If you keep this up, Claire, I'm going to have to pull the half dozen books on this topic that I have never gotten around to reading. Also, Robert Spencer at Jihad Watch has been tracking Muslim issues for years, albeit along a different vector, doing a good enough job that he is casually vilified by the Left. I would be curious if you have an opinion of his work.
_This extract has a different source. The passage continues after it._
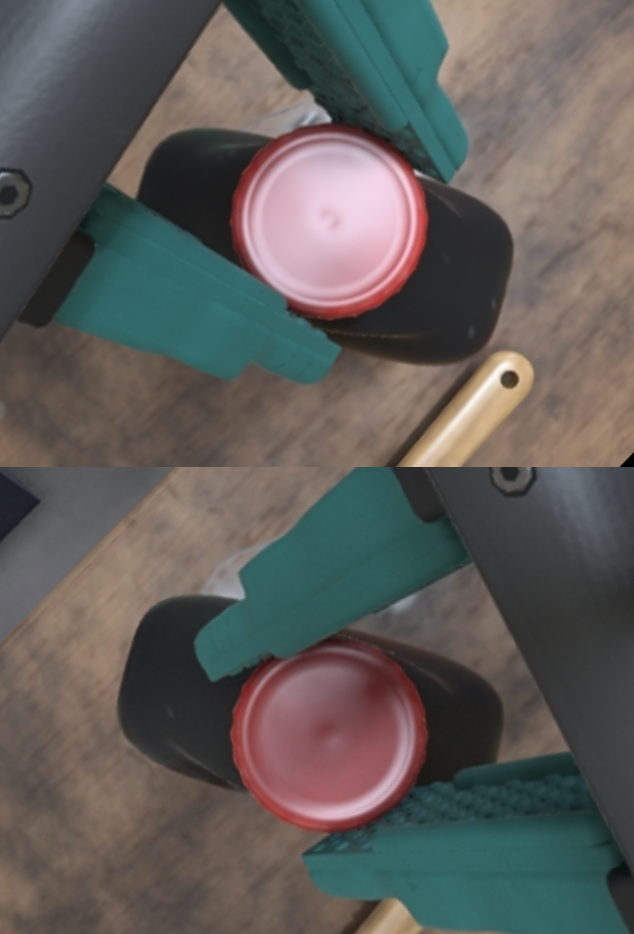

I believe the Regime to be impervious to persuasion, but that the election cycle offers useful opportunities if the information can be got out as Pref. Rahe has noted. It is enough to know that the last two Presidents have endorsed the work of CAIR, a publicly exposed front for terrorists, to realize the American public sleeps soundly on this issue.
Sep '10
Re: Engaging the Brotherhood
Just one overly simplistic thought. If someone dressed in a sheet and claiming to be the Grand Po Pa of the KKK said they should be given a seat at the table because the 2011 KKK is not like the KKK of old he would be soundly rejected and anyone who did not reject him would be ridiculed. Why? Because the KKK is clearly a bigoted organization and anyone who voluntarily identifies with it is properly painted with this brush. The same, in my view, applies to the Brotherhood.
Oct '10
Re: Engaging the Brotherhood
But there are no suicide vests under those white sheets!
Jul '10
Re: Engaging the Brotherhood
Jim: While I agree with you, there is a counter-example out there. Bill Clinton led Tony Blair by the nose to bring the IRA into the political arena and end the bloodshed. Sinn Fein is in place as a political party under the Belfast Agreement of 98 thanks to Clintonian arm twisting and the bad old days are over, right?
Before the ink was dry on the Belfast Agreement, a group calling itself the Real IRA forms and resumes the troubles, this year alone there were over 25 incidents claimed by or attributed to them.
Sinn Fein is the second largest party in Northern Island, and, surprise, they are stalwart lefties.
So, no, I don't see much good in the efforts to legitimize the Muslim Brothers either.
Jul '10
Re: Engaging the Brotherhood
Speaking of the wages of engagement, Tammy Bruce of all people pointed me to the latest chapter in the story of CAIR. In response to various terror investigations around the country, CAIR has come out loudly against Muslims cooperating with the FBI here.
That should make the next CAIR run FBI Muslim sensitivity session more colorful than usual.